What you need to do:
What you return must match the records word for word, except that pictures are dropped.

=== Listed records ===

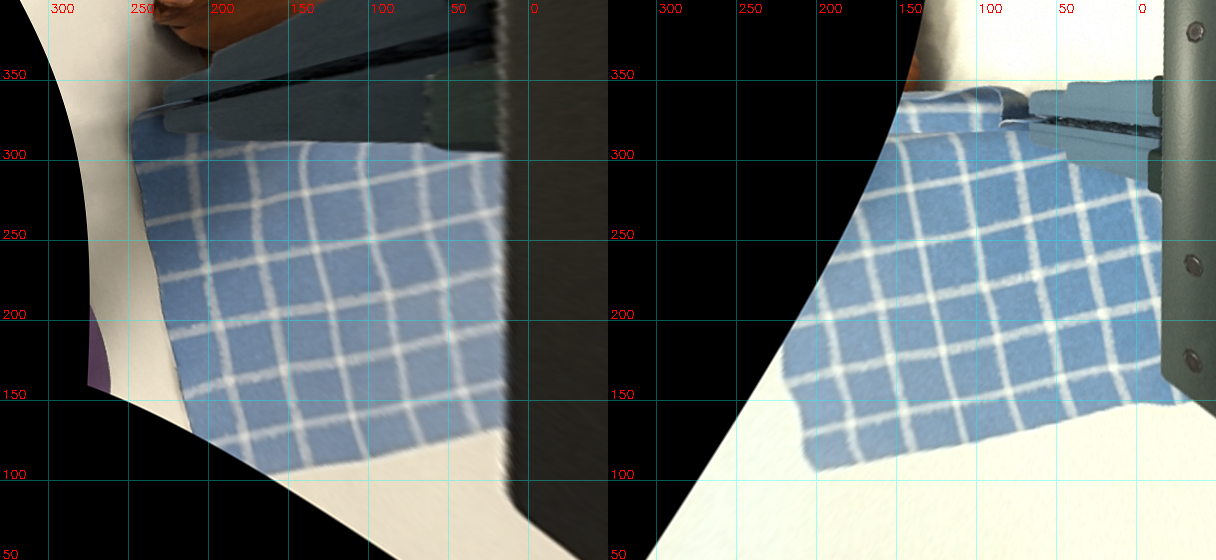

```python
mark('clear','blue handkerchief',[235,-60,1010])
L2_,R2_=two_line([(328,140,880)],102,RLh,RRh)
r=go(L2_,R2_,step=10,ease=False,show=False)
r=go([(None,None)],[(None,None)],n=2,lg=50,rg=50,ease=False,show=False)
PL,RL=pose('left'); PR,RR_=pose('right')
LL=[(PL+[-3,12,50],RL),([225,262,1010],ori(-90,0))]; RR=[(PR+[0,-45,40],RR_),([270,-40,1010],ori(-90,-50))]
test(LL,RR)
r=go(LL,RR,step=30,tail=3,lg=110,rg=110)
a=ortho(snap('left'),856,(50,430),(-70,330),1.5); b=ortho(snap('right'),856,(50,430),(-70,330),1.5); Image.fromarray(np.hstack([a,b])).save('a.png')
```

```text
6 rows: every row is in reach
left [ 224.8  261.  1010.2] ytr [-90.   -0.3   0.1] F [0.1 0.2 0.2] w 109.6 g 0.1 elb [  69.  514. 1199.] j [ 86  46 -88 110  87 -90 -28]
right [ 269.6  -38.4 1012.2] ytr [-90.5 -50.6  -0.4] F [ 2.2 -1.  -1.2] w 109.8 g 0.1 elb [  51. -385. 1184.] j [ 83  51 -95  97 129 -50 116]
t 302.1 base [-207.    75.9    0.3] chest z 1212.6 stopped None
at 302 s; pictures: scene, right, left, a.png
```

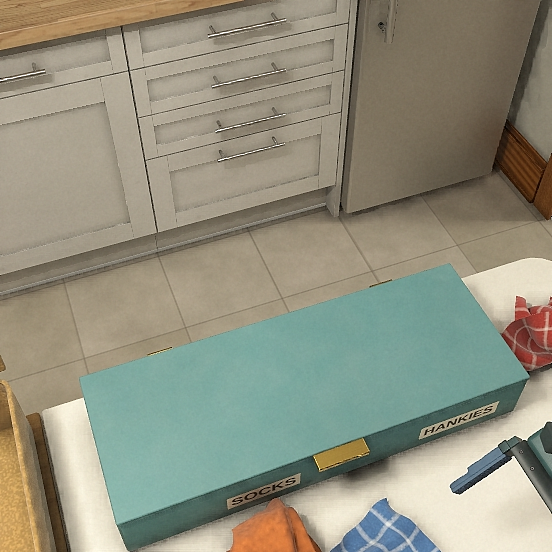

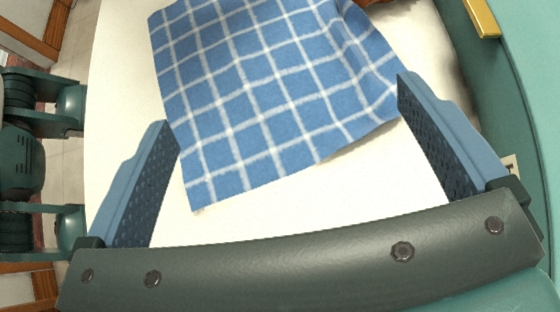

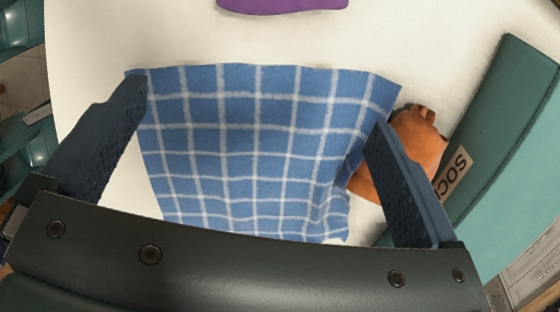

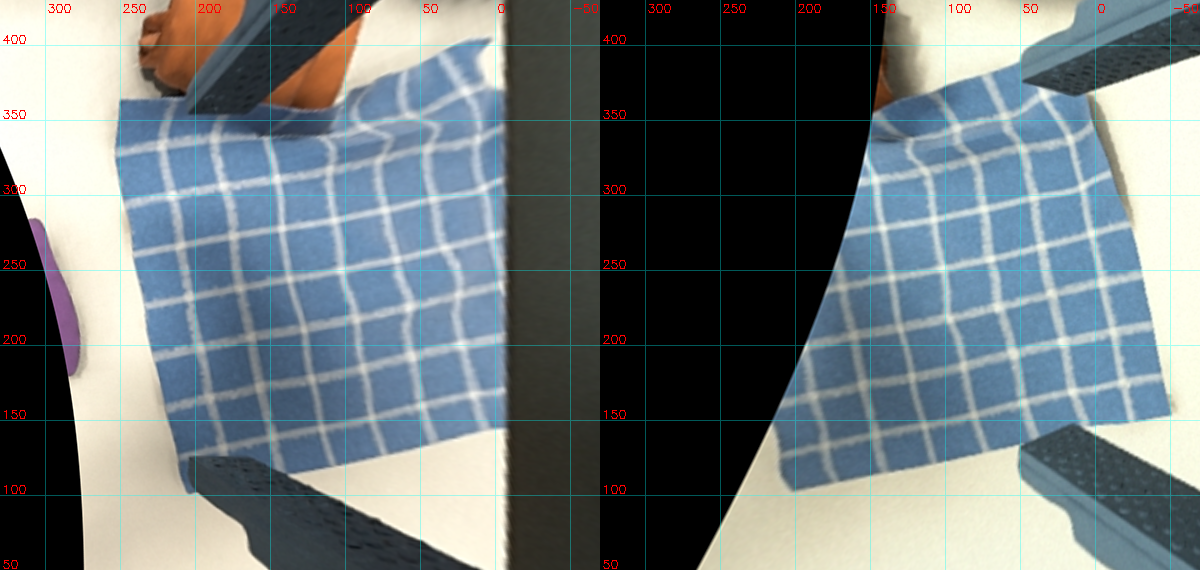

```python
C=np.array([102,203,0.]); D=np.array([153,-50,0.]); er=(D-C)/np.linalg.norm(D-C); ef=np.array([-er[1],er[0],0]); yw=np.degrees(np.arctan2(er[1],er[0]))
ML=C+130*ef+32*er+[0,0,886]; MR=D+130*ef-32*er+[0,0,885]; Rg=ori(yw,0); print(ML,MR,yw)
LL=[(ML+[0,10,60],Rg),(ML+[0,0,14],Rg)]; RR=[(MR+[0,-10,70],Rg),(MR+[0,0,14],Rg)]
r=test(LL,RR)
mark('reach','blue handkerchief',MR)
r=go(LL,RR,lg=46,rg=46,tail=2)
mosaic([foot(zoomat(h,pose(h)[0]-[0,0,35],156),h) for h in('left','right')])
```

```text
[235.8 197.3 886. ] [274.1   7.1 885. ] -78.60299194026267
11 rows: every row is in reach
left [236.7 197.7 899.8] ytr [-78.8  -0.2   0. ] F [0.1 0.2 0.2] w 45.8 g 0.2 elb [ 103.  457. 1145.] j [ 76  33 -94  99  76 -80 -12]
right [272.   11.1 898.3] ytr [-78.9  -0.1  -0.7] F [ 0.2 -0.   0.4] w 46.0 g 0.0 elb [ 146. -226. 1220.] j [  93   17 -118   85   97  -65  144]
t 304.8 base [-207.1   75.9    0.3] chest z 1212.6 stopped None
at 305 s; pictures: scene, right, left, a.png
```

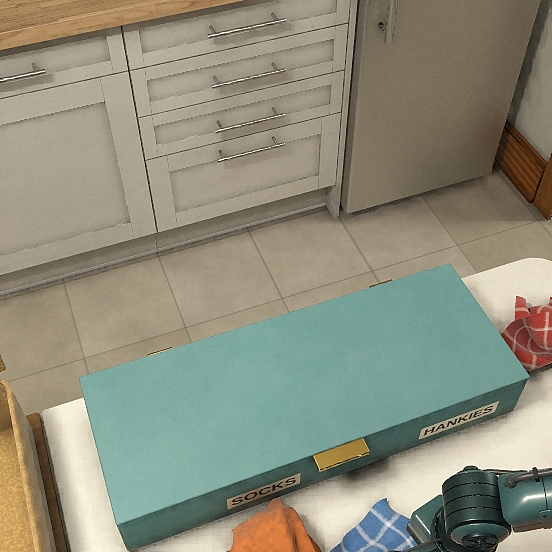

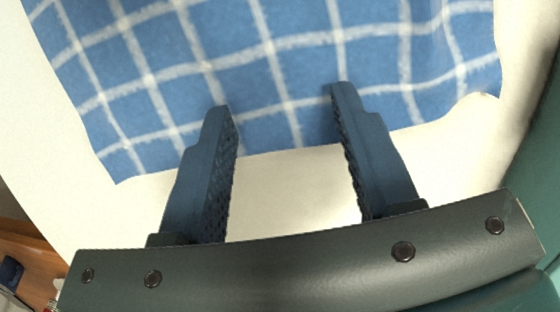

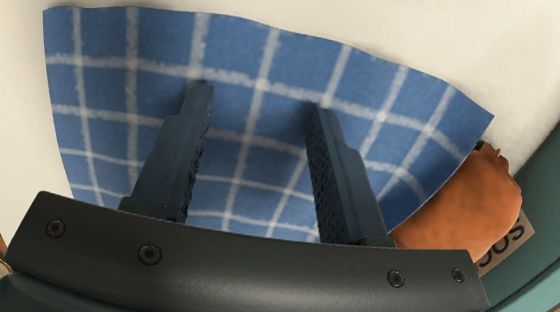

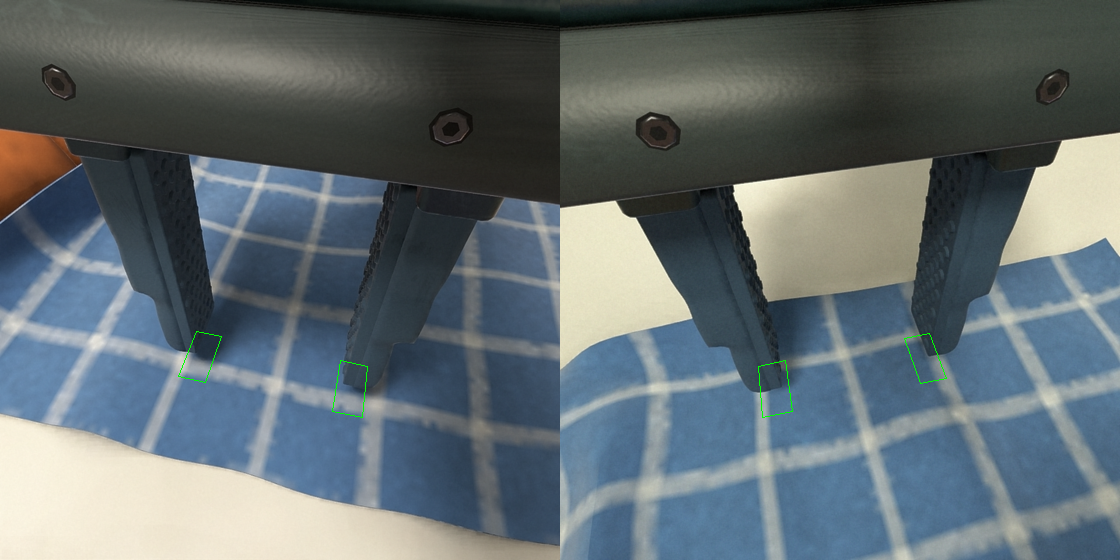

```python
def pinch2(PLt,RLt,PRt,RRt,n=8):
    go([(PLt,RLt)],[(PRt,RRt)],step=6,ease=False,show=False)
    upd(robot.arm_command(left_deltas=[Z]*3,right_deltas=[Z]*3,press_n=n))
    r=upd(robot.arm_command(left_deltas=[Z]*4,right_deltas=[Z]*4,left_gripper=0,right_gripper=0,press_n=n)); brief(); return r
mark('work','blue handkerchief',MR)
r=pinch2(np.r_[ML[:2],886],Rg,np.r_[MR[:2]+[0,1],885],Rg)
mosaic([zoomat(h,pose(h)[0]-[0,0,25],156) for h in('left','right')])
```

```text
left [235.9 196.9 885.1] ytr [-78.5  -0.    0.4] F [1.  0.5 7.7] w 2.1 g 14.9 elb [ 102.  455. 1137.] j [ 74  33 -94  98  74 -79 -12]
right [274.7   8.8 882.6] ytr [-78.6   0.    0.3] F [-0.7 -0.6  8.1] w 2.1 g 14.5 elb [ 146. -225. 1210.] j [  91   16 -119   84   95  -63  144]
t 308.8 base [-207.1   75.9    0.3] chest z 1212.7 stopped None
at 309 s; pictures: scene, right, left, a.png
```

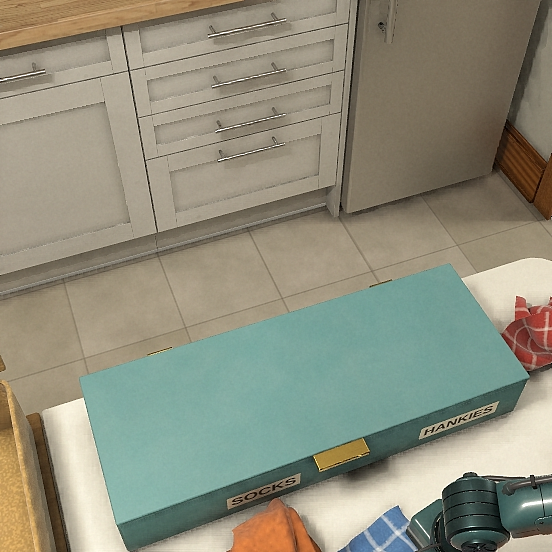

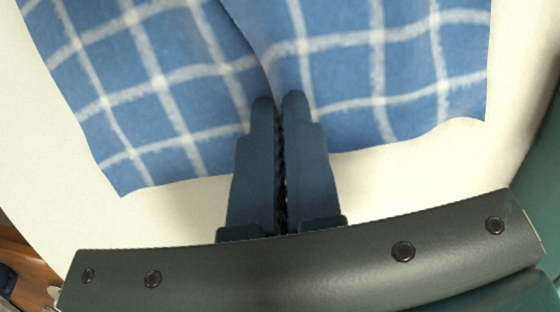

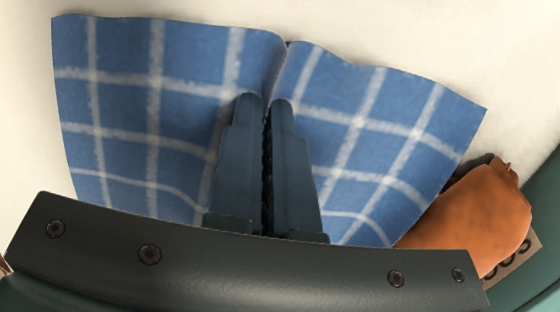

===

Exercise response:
```python
mark('clear','blue handkerchief',[235,-60,1010])
L2_,R2_=two_line([(328,140,880)],102,RLh,RRh)
r=go(L2_,R2_,step=10,ease=False,show=False)
r=go([(None,None)],[(None,None)],n=2,lg=50,rg=50,ease=False,show=False)
PL,RL=pose('left'); PR,RR_=pose('right')
LL=[(PL+[-3,12,50],RL),([225,262,1010],ori(-90,0))]; RR=[(PR+[0,-45,40],RR_),([270,-40,1010],ori(-90,-50))]
test(LL,RR)
r=go(LL,RR,step=30,tail=3,lg=110,rg=110)
a=ortho(snap('left'),856,(50,430),(-70,330),1.5); b=ortho(snap('right'),856,(50,430),(-70,330),1.5); Image.fromarray(np.hstack([a,b])).save('a.png')
```

```text
6 rows: every row is in reach
left [ 224.8  261.  1010.2] ytr [-90.   -0.3   0.1] F [0.1 0.2 0.2] w 109.6 g 0.1 elb [  69.  514. 1199.] j [ 86  46 -88 110  87 -90 -28]
right [ 269.6  -38.4 1012.2] ytr [-90.5 -50.6  -0.4] F [ 2.2 -1.  -1.2] w 109.8 g 0.1 elb [  51. -385. 1184.] j [ 83  51 -95  97 129 -50 116]
t 302.1 base [-207.    75.9    0.3] chest z 1212.6 stopped None
at 302 s; pictures: scene, right, left, a.png
```





```python
C=np.array([102,203,0.]); D=np.array([153,-50,0.]); er=(D-C)/np.linalg.norm(D-C); ef=np.array([-er[1],er[0],0]); yw=np.degrees(np.arctan2(er[1],er[0]))
ML=C+130*ef+32*er+[0,0,886]; MR=D+130*ef-32*er+[0,0,885]; Rg=ori(yw,0); print(ML,MR,yw)
LL=[(ML+[0,10,60],Rg),(ML+[0,0,14],Rg)]; RR=[(MR+[0,-10,70],Rg),(MR+[0,0,14],Rg)]
r=test(LL,RR)
mark('reach','blue handkerchief',MR)
r=go(LL,RR,lg=46,rg=46,tail=2)
mosaic([foot(zoomat(h,pose(h)[0]-[0,0,35],156),h) for h in('left','right')])
```

```text
[235.8 197.3 886. ] [274.1   7.1 885. ] -78.60299194026267
11 rows: every row is in reach
left [236.7 197.7 899.8] ytr [-78.8  -0.2   0. ] F [0.1 0.2 0.2] w 45.8 g 0.2 elb [ 103.  457. 1145.] j [ 76  33 -94  99  76 -80 -12]
right [272.   11.1 898.3] ytr [-78.9  -0.1  -0.7] F [ 0.2 -0.   0.4] w 46.0 g 0.0 elb [ 146. -226. 1220.] j [  93   17 -118   85   97  -65  144]
t 304.8 base [-207.1   75.9    0.3] chest z 1212.6 stopped None
at 305 s; pictures: scene, right, left, a.png
```





```python
def pinch2(PLt,RLt,PRt,RRt,n=8):
    go([(PLt,RLt)],[(PRt,RRt)],step=6,ease=False,show=False)
    upd(robot.arm_command(left_deltas=[Z]*3,right_deltas=[Z]*3,press_n=n))
    r=upd(robot.arm_command(left_deltas=[Z]*4,right_deltas=[Z]*4,left_gripper=0,right_gripper=0,press_n=n)); brief(); return r
mark('work','blue handkerchief',MR)
r=pinch2(np.r_[ML[:2],886],Rg,np.r_[MR[:2]+[0,1],885],Rg)
mosaic([zoomat(h,pose(h)[0]-[0,0,25],156) for h in('left','right')])
```

```text
left [235.9 196.9 885.1] ytr [-78.5  -0.    0.4] F [1.  0.5 7.7] w 2.1 g 14.9 elb [ 102.  455. 1137.] j [ 74  33 -94  98  74 -79 -12]
right [274.7   8.8 882.6] ytr [-78.6   0.    0.3] F [-0.7 -0.6  8.1] w 2.1 g 14.5 elb [ 146. -225. 1210.] j [  91   16 -119   84   95  -63  144]
t 308.8 base [-207.1   75.9    0.3] chest z 1212.7 stopped None
at 309 s; pictures: scene, right, left, a.png
```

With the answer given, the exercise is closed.